Put all current nominations into the "other" section.
Modified:
subversion/branches/1.15.x/STATUS
Modified: subversion/branches/1.15.x/STATUS
==============================================================================
--- subversion/branches/1.15.x/STATUS Tue Jul 14 15:38:15 2026
(r1936136)
+++ subversion/branches/1.15.x/STATUS Tue Jul 14 15:40:10 2026
(r1936137)
@@ -12,8 +12,14 @@ delay a release, etc.
Status of 1.15.0:
-Candidate changes:
-==================
+Release blockers for 1.15.0:
+============================
+
+Candidate changes that cannot go into a later 1.15.x:
+=====================================================
+
+Other candidate changes:
+========================
These headlines break the backport scripts (libraries
/tools/dist/backport/*.py and the associated scripts in /tools/dist/).
More specifically, /tools/dist/backport/status.py (the library
responsible for parsing STATUS) is looking for the headline "Candidate
changes:". Any unknown headlines are kept as-is, so at least it didn't
munch any existing nominations.
I tried this out in the recent 1936154-1936156. When the script added
the nomination, it looked for a "Candidate changes:" headline and when
one wasn't found, it added one last (see [1]).

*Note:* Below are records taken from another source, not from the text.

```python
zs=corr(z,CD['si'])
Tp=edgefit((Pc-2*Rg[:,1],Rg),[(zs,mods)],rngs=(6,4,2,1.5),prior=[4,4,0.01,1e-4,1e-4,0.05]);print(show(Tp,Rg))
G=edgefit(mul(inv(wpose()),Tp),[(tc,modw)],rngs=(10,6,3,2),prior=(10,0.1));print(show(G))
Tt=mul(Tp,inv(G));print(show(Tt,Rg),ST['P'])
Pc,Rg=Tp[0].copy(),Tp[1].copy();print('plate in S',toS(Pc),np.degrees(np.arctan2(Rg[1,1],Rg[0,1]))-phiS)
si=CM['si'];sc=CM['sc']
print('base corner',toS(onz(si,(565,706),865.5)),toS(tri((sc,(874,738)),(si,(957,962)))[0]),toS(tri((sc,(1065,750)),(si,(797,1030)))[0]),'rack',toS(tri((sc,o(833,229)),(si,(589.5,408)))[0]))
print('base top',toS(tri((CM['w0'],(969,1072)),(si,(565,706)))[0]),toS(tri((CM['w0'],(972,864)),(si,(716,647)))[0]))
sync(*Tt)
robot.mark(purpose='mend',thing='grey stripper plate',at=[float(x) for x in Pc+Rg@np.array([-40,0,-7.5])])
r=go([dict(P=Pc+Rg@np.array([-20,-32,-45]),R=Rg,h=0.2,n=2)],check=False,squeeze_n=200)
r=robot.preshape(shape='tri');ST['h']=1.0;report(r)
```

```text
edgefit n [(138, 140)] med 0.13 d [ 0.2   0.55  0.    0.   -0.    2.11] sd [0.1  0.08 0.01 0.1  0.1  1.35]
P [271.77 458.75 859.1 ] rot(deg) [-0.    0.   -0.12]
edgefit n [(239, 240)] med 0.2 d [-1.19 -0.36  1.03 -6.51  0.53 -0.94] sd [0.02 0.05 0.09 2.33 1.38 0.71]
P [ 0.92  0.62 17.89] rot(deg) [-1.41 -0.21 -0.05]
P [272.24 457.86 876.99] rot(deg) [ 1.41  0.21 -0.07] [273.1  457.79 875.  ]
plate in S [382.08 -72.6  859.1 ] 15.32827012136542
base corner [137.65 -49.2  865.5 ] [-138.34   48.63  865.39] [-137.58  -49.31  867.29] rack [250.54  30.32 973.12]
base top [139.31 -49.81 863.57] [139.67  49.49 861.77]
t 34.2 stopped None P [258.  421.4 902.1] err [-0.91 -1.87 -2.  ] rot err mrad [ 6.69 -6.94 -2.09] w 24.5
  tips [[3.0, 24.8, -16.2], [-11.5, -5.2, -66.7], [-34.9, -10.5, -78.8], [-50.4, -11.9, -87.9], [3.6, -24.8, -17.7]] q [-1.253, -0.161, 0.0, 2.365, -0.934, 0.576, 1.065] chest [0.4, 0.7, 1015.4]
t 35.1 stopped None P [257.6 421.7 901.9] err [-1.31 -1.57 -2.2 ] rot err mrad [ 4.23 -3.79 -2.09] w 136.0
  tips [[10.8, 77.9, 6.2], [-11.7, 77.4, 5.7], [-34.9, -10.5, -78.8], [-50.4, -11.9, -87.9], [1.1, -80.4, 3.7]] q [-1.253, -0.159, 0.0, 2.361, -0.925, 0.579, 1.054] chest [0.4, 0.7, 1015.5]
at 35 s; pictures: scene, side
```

I've updated the script in r1936159, changing it to first look for
Other candidate changes and, if that fails, look for Candidate changes
(adding the header if not found). I think that should work well
enough, we can support either the "x.y.0 format" (as it is currently)

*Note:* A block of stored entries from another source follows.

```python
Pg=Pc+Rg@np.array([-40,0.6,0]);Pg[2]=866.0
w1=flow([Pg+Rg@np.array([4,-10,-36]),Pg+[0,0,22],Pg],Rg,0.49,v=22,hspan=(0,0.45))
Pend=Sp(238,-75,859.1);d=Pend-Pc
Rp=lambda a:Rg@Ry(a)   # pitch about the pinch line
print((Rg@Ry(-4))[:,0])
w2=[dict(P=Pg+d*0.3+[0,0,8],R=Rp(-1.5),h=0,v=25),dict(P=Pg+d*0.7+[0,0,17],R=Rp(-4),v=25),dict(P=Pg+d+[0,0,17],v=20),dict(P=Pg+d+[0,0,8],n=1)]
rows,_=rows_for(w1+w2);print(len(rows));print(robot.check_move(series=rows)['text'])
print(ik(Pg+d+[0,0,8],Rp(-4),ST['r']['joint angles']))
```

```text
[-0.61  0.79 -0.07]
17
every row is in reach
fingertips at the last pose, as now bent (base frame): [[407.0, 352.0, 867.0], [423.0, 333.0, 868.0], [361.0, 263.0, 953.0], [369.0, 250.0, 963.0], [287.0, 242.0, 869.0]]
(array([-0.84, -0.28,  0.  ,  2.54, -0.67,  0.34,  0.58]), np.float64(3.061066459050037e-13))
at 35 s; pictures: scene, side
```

or "z.y.z with z>0". The script doesn't support adding a nomination as
a release blocker or as a "cannot go into a later.." but I think it
isn't very high priority.
merge-approved-backports.py seems to work fine, it only looks for
"Approved changes" and keep the remaining headers. It doesn't care
about the order of the headers. r1936156 was done by
running merge-approved-backports.py.
Does this change look ok?
It fails the rule that parsing should be immune to expected content
changes. The "Approved changes" heading should always be there, STATUS
file is invalid if it's not; and traditionally we've always had it at
the end of the file.
Your change adapted to this single specific modification of the section
headers. The next, slightly different modification will break the script
again. I really think the safest way is to always insert nominations
before "Approved changes" and to fail if that heading isn't there. If
the headings in the file make that insertion dubious, then the heading
order should be fixed anyway. In the meantime, review of the diff before
commit is kind of expected.
Yes, I've looked at the script and I'm aware that the parsing code is
opaque and complex. I didn't say my proposal leads to a simple change.
But it does make the script more future proof.